El mobbing o acoso laboral sigue estando a la orden del día de los tribunales, encargados de fijar finalmente las indemnizaciones que los trabajadores afectados cobrarán.
En este caso, la condena tiene lugar por el acoso laboral que sufría una de las ayudantes de cocina en una residencia de ancianos por parte del responsable de cocinas durante meses comentarios vejatorios, cuestionando su trabajo y obligándolas a realizar tareas en las que su trabajo se veía condicionado, pues se veían amenazadas.
En la demanda, la trabajadora expresaba su malestar por el trato que recibían de su superior, quien también menospreciaba a varias de sus compañeras faltándolas al respeto, generando estrés en las trabajadoras provocando que estas tuvieran que haber acudido a urgencias.

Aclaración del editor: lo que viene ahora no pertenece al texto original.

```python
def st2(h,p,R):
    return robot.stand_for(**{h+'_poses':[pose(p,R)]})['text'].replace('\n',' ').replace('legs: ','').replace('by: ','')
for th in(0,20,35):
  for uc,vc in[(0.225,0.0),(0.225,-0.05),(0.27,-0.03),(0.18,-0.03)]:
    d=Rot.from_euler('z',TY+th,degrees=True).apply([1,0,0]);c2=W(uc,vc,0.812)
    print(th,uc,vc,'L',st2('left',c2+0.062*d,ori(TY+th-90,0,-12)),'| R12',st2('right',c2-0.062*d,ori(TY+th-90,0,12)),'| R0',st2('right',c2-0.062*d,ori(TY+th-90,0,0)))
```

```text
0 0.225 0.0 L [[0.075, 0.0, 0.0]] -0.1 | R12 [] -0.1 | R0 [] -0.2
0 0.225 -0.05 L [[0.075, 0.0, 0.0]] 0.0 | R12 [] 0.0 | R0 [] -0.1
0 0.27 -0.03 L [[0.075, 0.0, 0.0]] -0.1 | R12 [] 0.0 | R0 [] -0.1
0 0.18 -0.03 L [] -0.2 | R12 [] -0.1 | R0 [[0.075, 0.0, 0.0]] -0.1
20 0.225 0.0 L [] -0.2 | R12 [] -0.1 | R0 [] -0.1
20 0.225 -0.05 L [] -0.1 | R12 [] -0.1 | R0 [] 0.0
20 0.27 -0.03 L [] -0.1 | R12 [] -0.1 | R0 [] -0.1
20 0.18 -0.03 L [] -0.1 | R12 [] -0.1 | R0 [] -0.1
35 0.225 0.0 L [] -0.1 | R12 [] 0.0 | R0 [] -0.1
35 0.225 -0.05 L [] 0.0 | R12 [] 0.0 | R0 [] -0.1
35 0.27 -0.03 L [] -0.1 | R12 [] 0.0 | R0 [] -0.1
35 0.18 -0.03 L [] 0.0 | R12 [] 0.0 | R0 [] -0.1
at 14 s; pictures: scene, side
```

La trabajadora demás ya había pedido que se iniciara el protocolo de Prevención de Acoso Laboral pero la empresa respondió de manera insuficiente, únicamente gestionó los encuentros cambiando los horarios y la manera de elaborar los menús.
Pero todo ello no fue suficiente porque meses más tarde la trabajadora presentó una segunda queja acerca de la ineficacia de las medidas, terminando la trabajadora en una situación de tal malestar que entró en una situación de incapacidad laboral.
Los demandados, la empresa y el responsable de cocinas, fueron condenados al pago de 30.000 a la trabajadora.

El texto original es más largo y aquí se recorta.